1. The paper lacks a thorough analysis of the time consumption and communication costs associated with the FedBiP method. Understanding these aspects is crucial, particularly in federated learning settings where resource constraints are common. An evaluation of the efficiency of the model updates and the overhead introduced by the personalized LDM would provide valuable insights.
2. While the use of LDM for generating samples may enhance data privacy, there is a potential risk that the generated samples could be too similar to the original dataset. This similarity could inadvertently expose sensitive information about the clients’ data, raising privacy concerns. A discussion on how to mitigate these risks and ensure that the generated samples maintain sufficient divergence from the original data would be beneficial.

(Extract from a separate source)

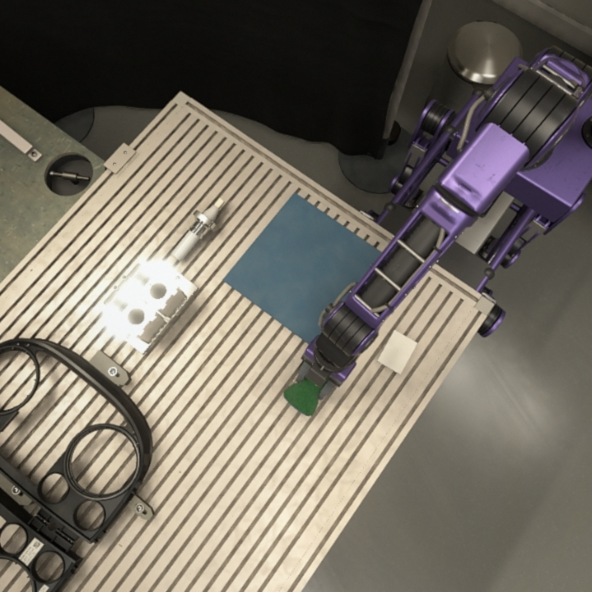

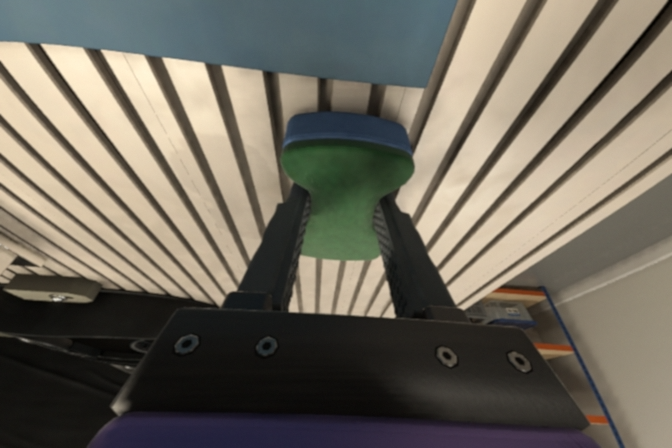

• The motivation for studying OSFL needs to be further justified. It takes great effort to build a FL collaboration, but only one-shot communication is performed. This does not make sense in real-world scenarios, as the FL collaboration efforts have not been fully utilized. Furthermore, privacy threats could be defined by using privacy protection methods such as secure multi-party computation, homomorphic encryption, differential privacy, etc. Performing one-shot communication may not be the ideal solution.
• It is not clear which part needs to be communicated and which parts are preserved locally. It seems only the latent vectors will be uploaded to the server.
• Finetuning the LDM on local client data should be a straightforward solution, which needs to be discussed and compared in experiments.
• It may not be proper to claim the application on the medical dataset as a real-world application, the DermaMNIST has a very low resolution of images, while in the medical area, the image size could be large.

Limited Discussion of Limitations in Prior Work

1. Although the authors mention FedD3, DENSE, FedDEO, and FGL in their paper, they do not thoroughly examine the technical innovations in comparison to these works. Notably, the paper at this link (https://arxiv.org/html/2306.16064v2) also utilizes generative models for federated learning. What are the key differences? Please provide a comparison with these existing state-of-the-art methods from a methodological perspective. What distinguishes the proposed method as superior to the others?

2. For instance, the authors mention that these approaches are either inefficient or pose risks of client information leakage, but it is unclear how these methods are inefficient or what specific risks they present.

Method Details

1. The authors assert that the concepts are initialized randomly. Do they need to label the datasets to define these concepts, or are the concepts learned by the network itself? How do they ensure that the concepts are sufficiently accurate? If the concepts are incorrect, how might this affect the results? Please provide more details on the initialization and learning process of the concepts, and discuss the potential impacts on results if the concepts are inaccurate.

2. What do FedBiP-S, FedBiP-M, and FedBiP-L represent? How do their parameters compare to those of other methods? Do the authors utilize more parameters than other approaches?

3. Will the generated synthetic images need to be synthesized again during training, or will this be completed beforehand?

4. In Table 3, what experiments are represented in Row 2, the one adjacent to FedAVG?

Rationale

5. It appears that the proposed method could be applicable to other tasks, such as using diffusion models to address limited data problems in image classification under domain shifts. Why do the authors not demonstrate their approach on general benchmarks? What is the specific relationship of the proposed method to federated learning? It does not seem to address the unique challenges inherent in FL. Please discuss potential extensions to other tasks or domains, and to more explicitly connect their approach to specific federated learning challenges.